L’autre caractéristique historique importante de l’île est beaucoup plus récente. Il s’agit de la mine d’or et d’argent d’Aikawa. Bien que déjà mentionnée dans Histoires qui sont maintenant du passé (Konjaku monogatari shû, éd. Gallimard, 1968), une anthologie de récits de la fin du XIIe siècle), la mine a été systématiquement exploitée à partir du début du XVIIe siècle par le nouveau shogunat des Tokugawa. A son apogée, elle fournissait 400 kilogrammes d’or par an.
La nouvelle prospérité a attiré des ingénieurs, des mineurs, des techniciens et des charpentiers. Cependant, l’augmentation de la population n’a pas été suffisante pour assurer le fonctionnement rapide de la mine, ce qui a conduit le gouvernement à envoyer des dizaines de sans-abri de tout le pays à Sado et à les forcer à travailler comme esclaves. Ces personnes étaient connues sous le nom de hoito et, comme les burakumin, elles étaient victimes de discriminations et connaissaient des conditions de vie très difficiles.
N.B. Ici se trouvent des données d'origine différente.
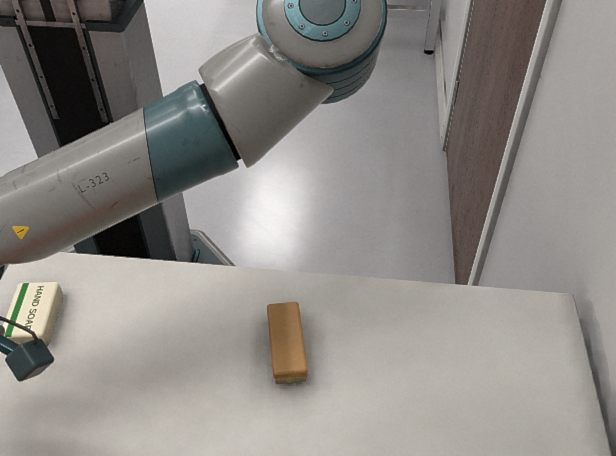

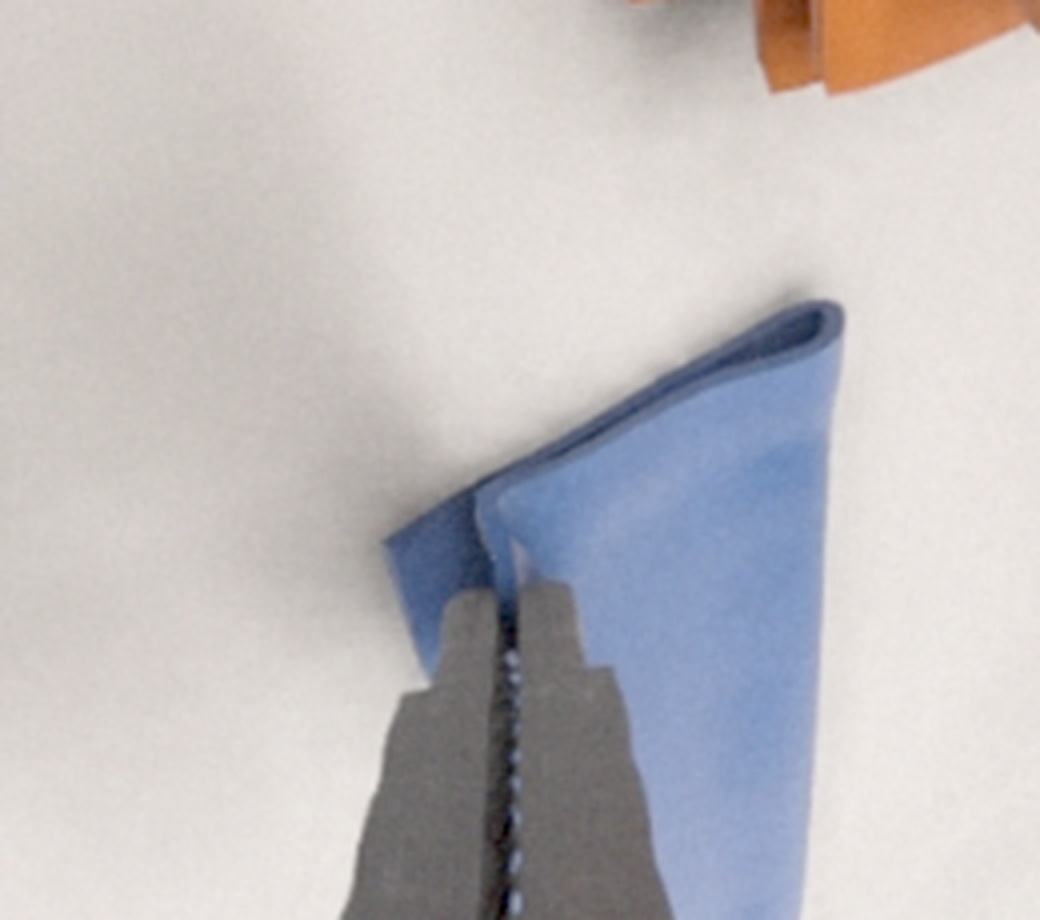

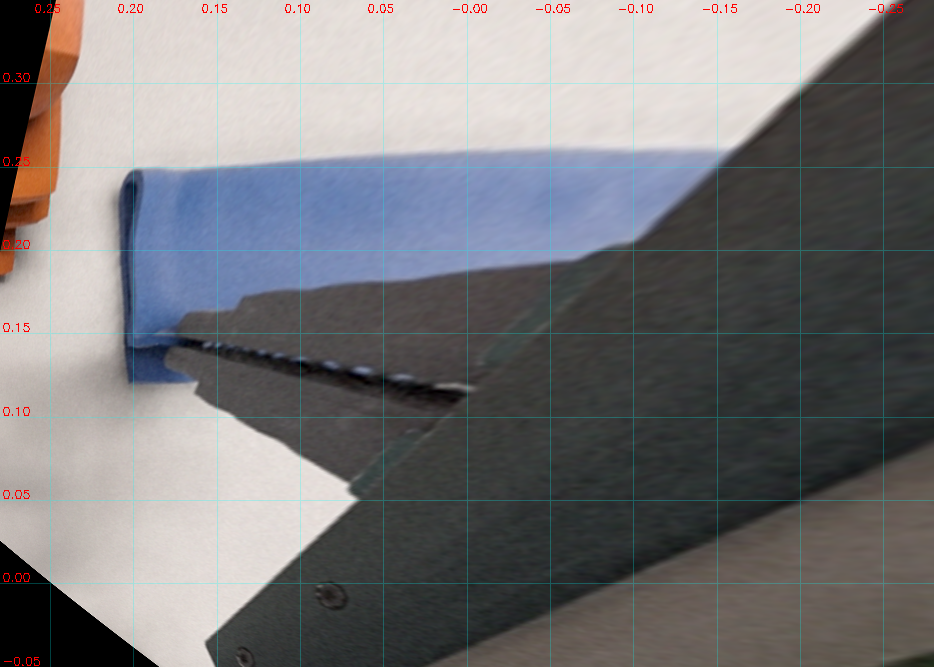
Huit grosses veines d’or s’étendaient sur 3 kilomètres d’est en ouest, 600 m du nord au sud et à 800 mètres de profondeur. Au total, 78 tonnes d’or et 2 300 tonnes d’argent sont venues remplir les coffres du gouvernement pendant les 373 années de son exploitation entre 1601 et 1974. Après avoir été définitivement fermée en 1989, la mine a été préservée comme un bel exemple de patrimoine industriel et est devenue une attraction touristique. De nos jours, elle abrite des dizaines d’automates effrayants qui martèlent. Il y a deux mines principales – une de la période Edo (1603-1868) et une autre de la période Meiji (1868-1912) – pour un total de 400 kilomètres de tunnels (la même distance entre Sado et Tôkyô). De l’extérieur, on peut même se rendre sur l’un des sites les plus emblématiques de Sado : la montagne qui se trouve au-dessus de la mine a perdu sa partie centrale comme si un géant avait abattu sa hache de guerre en plein milieu.
Mis à part la mine d’or, la situation géographique de Sado, à la jonction des courants chauds du sud et du froid du nord, en a fait une escale vitale pour les kitamaebune, ces navires marchands qui naviguaient sur la mer du Japon et assuraient les échanges entre Osaka et Hokkaidô. Ces navires achetaient des produits locaux à des prix inférieurs avant de les vendre à des prix plus élevés dans des endroits éloignés. Les produits populaires de Sado étaient les produits en bambou et en paille, les kakis séchés, les filets de pêche, la pâte de miso, la sauce de soja et la boisson des dieux, le saké.
La ville d’Ogi est devenue à la fois un port important pour expédier l’or et l’argent, et l’endroit par lequel les produits culturels en provenance de tout le Japon faisaient leur entrée sur l’île. Par exemple, Sado Okesa, l’une des chansons populaires japonaises, trouve son inspiration dans une autre chanson qui a pour origine Kyûshû. Par ailleurs, le Kojishimai est un spectacle de musique et de danse shintoïste apparu initialement dans le Tôhoku, au nord-est de l’île de Honshû.